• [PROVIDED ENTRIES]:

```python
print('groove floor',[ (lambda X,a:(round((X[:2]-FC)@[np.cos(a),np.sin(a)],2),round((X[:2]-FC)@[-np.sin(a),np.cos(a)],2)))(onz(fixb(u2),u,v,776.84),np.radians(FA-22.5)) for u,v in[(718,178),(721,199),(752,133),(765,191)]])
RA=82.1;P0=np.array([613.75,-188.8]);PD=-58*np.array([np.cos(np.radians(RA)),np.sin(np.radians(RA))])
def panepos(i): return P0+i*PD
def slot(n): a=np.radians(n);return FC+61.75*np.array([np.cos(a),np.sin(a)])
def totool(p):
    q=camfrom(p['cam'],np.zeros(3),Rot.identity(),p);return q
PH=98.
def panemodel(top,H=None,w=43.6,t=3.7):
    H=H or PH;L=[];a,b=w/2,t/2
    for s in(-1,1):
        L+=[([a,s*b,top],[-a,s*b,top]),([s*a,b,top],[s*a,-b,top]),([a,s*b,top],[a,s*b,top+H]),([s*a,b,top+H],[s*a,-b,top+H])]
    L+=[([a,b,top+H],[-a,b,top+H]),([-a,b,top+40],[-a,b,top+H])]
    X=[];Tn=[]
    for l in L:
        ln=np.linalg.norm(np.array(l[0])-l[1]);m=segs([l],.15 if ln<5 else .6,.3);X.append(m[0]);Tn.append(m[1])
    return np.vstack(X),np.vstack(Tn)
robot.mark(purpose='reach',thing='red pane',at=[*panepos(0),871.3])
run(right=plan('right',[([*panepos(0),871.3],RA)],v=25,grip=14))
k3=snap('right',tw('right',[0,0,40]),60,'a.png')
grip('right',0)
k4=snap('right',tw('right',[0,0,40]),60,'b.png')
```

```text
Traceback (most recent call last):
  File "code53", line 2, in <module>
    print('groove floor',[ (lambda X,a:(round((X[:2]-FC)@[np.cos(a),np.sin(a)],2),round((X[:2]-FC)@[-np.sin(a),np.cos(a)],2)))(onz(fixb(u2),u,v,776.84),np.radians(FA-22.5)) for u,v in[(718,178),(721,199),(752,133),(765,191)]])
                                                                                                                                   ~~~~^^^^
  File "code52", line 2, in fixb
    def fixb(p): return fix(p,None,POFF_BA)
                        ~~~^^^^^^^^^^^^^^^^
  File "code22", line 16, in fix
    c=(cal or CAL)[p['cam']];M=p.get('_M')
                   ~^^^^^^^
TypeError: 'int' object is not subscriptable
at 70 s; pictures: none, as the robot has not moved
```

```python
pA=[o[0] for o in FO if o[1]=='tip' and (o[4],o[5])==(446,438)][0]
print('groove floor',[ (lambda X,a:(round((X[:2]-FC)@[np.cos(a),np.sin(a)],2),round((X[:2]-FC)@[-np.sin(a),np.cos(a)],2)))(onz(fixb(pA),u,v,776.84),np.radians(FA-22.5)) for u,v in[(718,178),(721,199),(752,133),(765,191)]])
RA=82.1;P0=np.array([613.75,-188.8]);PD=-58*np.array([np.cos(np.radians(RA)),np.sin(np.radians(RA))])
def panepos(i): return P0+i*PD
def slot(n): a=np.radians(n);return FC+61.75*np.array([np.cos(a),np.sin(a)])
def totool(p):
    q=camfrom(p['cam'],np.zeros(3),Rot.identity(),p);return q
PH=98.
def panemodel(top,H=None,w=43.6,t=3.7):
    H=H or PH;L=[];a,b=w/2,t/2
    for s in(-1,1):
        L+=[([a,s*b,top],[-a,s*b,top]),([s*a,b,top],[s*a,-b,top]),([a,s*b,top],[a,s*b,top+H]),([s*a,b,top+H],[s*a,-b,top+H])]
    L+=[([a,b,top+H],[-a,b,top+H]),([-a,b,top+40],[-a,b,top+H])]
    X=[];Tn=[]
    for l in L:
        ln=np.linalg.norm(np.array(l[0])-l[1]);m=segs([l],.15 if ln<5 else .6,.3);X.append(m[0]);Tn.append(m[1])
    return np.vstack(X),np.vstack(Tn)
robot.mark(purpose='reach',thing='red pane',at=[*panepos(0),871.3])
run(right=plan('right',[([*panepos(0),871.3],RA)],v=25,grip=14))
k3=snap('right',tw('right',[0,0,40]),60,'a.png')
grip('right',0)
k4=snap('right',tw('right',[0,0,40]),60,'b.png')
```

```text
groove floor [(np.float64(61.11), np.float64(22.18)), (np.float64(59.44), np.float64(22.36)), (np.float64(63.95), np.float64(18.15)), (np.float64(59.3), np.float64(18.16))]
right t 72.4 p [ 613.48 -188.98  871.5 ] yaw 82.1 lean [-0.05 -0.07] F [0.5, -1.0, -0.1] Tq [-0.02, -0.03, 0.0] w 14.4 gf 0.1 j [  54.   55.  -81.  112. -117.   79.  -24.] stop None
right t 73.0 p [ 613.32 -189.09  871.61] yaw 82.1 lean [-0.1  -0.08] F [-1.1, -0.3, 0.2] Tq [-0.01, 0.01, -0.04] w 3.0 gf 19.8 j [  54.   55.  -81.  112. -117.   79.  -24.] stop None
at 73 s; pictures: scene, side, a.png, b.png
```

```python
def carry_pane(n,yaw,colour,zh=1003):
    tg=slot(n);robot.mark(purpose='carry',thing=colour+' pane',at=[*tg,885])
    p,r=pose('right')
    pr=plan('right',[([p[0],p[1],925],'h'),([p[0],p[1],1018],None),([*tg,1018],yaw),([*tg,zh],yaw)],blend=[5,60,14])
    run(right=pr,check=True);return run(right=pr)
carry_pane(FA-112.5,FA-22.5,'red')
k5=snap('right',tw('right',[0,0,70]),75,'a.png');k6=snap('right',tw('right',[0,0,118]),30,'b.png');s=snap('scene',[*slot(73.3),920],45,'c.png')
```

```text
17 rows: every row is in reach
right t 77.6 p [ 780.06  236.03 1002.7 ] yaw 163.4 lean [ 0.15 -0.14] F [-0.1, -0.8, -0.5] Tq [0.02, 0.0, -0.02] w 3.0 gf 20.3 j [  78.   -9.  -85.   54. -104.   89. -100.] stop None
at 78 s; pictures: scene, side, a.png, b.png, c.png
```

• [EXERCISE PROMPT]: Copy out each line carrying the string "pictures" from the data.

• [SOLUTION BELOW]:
at 70 s; pictures: none, as the robot has not moved
at 73 s; pictures: scene, side, a.png, b.png
at 78 s; pictures: scene, side, a.png, b.png, c.png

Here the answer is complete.